Além da diversidade de filiação partidária, havia uma grande diversidade geográfica – desde o Rio Grande do Sul até o Maranhão, passando por São Paulo, Rio de Janeiro, Bahia, Paraná, Ceará e o Distrito Federal. Dentre os entrevistados, desde candidatos locais e vereadores, até secretários de estado e presidentes estaduais e nacional de alguns dos partidos. Cappelli foi a voz do PCdoB, na função de Secretário de Representação do Maranhão em Brasília – logo em seguida assumiria a Secretaria de Comunicação.
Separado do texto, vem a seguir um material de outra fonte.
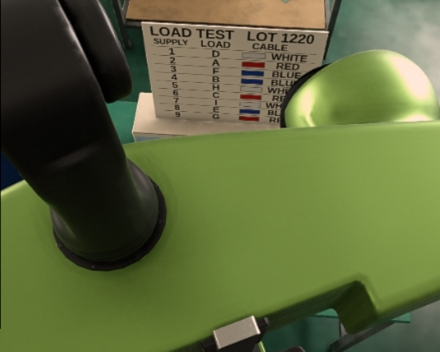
Já demonstrava muito pragmatismo, com uma posição claramente favorável à formação de uma frente mais ampla do que alguns dos outros representantes dos partidos mais à esquerda. Menos de dois anos depois, Cappelli participava ativamente de uma costura complexa para fazer caber, numa mesma chapa, Lula e Geraldo Alckmin. O PSDB, cujo presidente estadual no Rio Grande do Sul participara das “Conversas de Frente”, resolveu apostar na terceira via, que minguava ao longo dos meses que antecediam as eleições. O PMDB, que nem havia participado da minha série de entrevistas, entraria de cabeça na campanha no segundo turno, contra a reeleição de Bolsonaro.
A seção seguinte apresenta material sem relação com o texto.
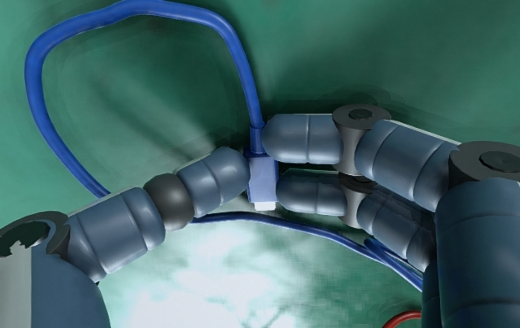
Hoje está no PSB, de Alckmin, França e de seu parceiro e mentor Flávio Dino. A aproximação com este se concretizaria apenas em 2015, por meio das estruturas de seu antigo partido - Dino precisa de gente qualificada para montar seu governo - mas a parceria é, hoje, das mais sólidas do governo e, certamente, Cappelli é o mais importante membro do segundo escalão. Não apenas porque seu chefe é uma das estrelas da nova gestão Lula, como porque ele mesmo está trilhando um caminho de êxitos, liberado do peso de seu antigo partido – o centralismo democrático do PCdoB não é para os fracos. A disciplina e fidelidade que trouxe da sua experiência comunista lhe é muito útil, mas no novo e maleável partido, pra onde migrou por uma costura eleitoral, Cappelli pode exercer com muito mais desenvoltura suas habilidades de comunicador e administrador. Na altura onde está atuando, a flexibilidade e a capacidade de diálogo são mais do que habilidades desejáveis, são a única forma de continuar voando. Flexibilidade e estômago.